For this week's online essay, go read Dangerous History: Exploring the Role of Mormon Women, by Jan Shipps. Originally published in 1993, it was recently republished as part of Sojourner in the Promised Land: Forty Years Among the Mormons (U of Illinois Press, 2000), a collection of essays by Shipps. And I came to the article by way of an FMH post on the problem of LDS women's history, via a link from Justin's current BT post. How can history be a problem, you say? Isn't history sort of a given that we all have to more or less live with? Isn't history just water under the bridge?

"I have a problem with this history." There's something kind of surreal about that statement. You can't change history, so "having a problem" with it seems pointless. Well, maybe or maybe not. One can view history as what actually happened in the past, which can't be changed, but it can also be viewed as our record or narrative of what happened in the past, which can be changed. Of course it can be changed, happens all the time. So when those wielding power and authority decide they have a problem with history, the natural solution that occurs to them is to rewrite history and eliminate the problem.

Getting back to the Shipps essay, it starts with the "disinvitation" of a noted female LDS historian from addressing the 1993 Women's (sic) Conference at BYU. Recounting the evolution of the LDS position on women's issues through the 19th and 20th centuries, Shipps concludes, "All this makes the history of Mormon women potentially dangerous." By "this" she is referring to the "discrepancy ... between the public role that LDS women were asked to play historically and their current role." In the second half of the essay she surveys the careful efforts the LDS hierarchy was making during the tense years of the early 1990s to contain LDS feminist scholarship. It makes interesting reading for those of us who have never been women. I'm not sure what adjective describes the reaction of those readers who have been (and still are) women.

Comments

Great article.
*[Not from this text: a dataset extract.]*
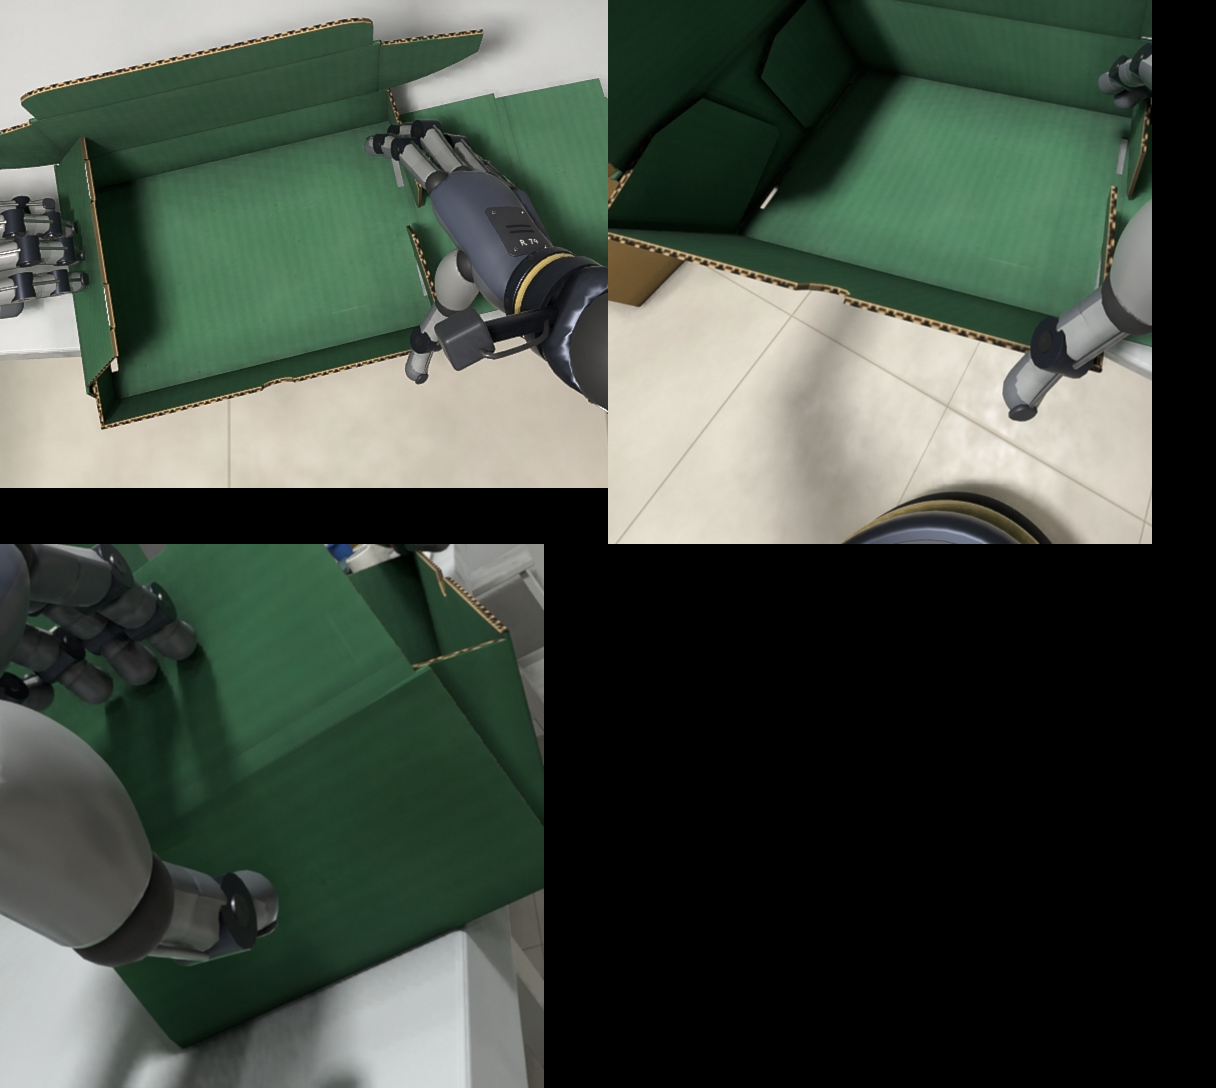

The only thing I could nit-pick at was this quote:

This implicit although limited sovereignty in their homes and families was bolstered by the calling of women, if not to the priesthood, at least to the exercise of spiritual powers through the performance of certain priestly rituals, especially blessing their children, and washing, blessing and anointing their sisters with holy oil for the gift of healing.

Don't remember the last time I washed anybody for the gift of healing.